Micro-macro acceleration and multilevel Monte Carlo methods for kinetic equations

Since the 1960's people have made regular claims to the effect of: "A working nuclear fusion reactor is 20 years away!" This persistent underestimaton of the challenges in the way of building a working fusion reactor can be explained by the following dichotomy between theory and practice: On the one hand, the physical reaction is, in principle, quite simple, i.e., heat hydrogen gas to the point where it ionizes and the ions collide with sufficient kinetic energy to fuse. On the other hand, many unexpected phenomena appear in practice, hampering the maintenance of a stable plasma for sufficiently long reactor operation to produce net energy. A major challenge in tokamak reactor design is the shape of the divertor, which eliminates particles that have escaped the plasma's magnetic confinement. Due to the high cost of testing prototypes, in-silico design is the most cost-effective strategy for such components.

Mathematically, we consider an optimal design problem, constrained by a system of partial differential equations, modeling the physics in the reactor. The main component of these physics is the ion plasma, where the fusion reaction takes place. However, there is a significant population of neutral particles that interact with the plasma. Whereas a fluid approximation can often be applied to the plasma model,  the neutral particles are typically modeled with a kinetic equation, due to their relatively low density. Kinetic equations model the particle distribution over a position-velocity phase-space with twice as many dimensions as the problem at hand, making deterministic grid-based methods infeasible for three dimensional simulations. The plasma source terms, based on the neutral particle distribution are however only spatially dependent and do not suffer from this high dimensionality.

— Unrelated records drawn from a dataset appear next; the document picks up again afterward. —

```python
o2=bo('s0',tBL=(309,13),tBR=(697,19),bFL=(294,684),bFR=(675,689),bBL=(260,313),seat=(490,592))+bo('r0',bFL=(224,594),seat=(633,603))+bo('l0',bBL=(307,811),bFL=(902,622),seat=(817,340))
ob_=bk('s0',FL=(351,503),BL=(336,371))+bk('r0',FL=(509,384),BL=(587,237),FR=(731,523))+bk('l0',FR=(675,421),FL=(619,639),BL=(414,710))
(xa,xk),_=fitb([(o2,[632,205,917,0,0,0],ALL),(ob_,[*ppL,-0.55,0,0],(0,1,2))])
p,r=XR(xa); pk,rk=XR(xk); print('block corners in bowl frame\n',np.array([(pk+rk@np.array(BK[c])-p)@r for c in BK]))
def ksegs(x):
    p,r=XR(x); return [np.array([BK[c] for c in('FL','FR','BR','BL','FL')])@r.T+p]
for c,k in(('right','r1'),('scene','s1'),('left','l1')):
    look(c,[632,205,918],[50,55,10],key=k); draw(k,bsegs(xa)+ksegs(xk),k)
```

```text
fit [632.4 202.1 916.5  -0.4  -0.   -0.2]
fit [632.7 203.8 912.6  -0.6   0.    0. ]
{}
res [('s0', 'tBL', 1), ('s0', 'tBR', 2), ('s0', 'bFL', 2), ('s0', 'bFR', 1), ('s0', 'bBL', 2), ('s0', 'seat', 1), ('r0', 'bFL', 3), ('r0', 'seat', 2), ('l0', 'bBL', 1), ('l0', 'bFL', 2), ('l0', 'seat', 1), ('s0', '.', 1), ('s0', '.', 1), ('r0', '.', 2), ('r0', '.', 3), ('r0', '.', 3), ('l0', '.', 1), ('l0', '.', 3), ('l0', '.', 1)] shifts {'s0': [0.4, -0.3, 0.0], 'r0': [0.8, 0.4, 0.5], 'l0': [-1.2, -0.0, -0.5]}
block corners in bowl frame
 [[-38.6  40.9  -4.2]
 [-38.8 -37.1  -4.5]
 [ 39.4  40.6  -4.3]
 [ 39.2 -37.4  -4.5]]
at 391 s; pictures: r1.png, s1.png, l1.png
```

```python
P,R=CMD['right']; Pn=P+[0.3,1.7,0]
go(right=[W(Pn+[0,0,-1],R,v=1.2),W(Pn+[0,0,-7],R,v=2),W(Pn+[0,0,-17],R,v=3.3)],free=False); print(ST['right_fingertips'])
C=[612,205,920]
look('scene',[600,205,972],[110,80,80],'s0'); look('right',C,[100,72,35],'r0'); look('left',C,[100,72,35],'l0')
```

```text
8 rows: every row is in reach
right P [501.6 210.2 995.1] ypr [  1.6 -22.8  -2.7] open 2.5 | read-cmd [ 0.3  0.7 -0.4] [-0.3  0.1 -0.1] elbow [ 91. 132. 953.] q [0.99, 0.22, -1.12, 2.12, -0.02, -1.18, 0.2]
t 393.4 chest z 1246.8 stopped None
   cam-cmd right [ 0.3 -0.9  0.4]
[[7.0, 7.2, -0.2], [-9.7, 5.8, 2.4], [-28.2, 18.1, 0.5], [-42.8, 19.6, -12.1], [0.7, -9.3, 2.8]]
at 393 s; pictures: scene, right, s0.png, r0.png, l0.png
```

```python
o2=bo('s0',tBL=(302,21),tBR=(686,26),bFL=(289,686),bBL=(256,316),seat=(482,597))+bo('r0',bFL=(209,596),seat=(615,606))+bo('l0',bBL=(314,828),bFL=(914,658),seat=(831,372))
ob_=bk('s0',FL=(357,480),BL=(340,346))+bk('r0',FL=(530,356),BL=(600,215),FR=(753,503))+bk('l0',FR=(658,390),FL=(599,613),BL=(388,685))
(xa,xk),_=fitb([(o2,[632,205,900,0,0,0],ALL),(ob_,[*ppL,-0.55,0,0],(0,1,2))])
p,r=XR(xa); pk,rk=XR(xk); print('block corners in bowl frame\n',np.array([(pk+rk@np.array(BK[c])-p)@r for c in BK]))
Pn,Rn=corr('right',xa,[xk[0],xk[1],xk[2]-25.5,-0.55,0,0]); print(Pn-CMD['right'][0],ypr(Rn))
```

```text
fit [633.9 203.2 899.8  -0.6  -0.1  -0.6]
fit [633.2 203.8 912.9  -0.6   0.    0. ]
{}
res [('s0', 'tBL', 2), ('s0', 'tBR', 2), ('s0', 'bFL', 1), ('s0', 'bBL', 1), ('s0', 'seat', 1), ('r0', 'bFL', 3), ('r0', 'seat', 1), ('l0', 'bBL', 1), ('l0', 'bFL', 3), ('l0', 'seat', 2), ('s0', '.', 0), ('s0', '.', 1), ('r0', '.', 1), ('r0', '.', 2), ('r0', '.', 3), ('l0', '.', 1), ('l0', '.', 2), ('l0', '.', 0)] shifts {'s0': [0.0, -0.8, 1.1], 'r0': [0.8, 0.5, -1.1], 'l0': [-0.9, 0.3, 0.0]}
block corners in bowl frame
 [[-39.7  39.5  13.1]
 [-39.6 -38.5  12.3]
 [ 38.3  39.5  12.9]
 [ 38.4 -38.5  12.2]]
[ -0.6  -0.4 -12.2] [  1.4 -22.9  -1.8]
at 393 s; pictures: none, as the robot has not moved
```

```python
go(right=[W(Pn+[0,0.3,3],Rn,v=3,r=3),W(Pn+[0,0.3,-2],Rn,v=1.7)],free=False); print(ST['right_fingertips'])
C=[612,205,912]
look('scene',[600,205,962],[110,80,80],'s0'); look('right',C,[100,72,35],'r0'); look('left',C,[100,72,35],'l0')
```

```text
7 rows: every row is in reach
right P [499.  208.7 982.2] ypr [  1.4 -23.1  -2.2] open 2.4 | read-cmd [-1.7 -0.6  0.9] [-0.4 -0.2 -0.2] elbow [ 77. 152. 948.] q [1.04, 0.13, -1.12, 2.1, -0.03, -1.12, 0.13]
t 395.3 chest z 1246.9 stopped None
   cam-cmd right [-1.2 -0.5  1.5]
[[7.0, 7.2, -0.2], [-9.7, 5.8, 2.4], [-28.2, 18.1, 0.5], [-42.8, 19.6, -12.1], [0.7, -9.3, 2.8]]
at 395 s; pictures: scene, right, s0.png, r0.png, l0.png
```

Monte Carlo simulations avoid the construction of such high-dimensional grids, by tracing stochastic particle trajectories through the phase-space. Each trajectory produces a sample from a distribution with, as expected value, an approximation of the source term being estimated. One can then average over a large number of such trajectories to compute a source term estimate. Despite avoiding the construction of a high-dimensional grid, Monte Carlo simulations are still expensive as one must often simulate many trajectories to limit the noise on the computed results. High collision rates between the neutral particles and the background plasma also increase the individual cost per trajectory. As such, these simulations are the main bottleneck in codes for simulating the tokamak plasma edge.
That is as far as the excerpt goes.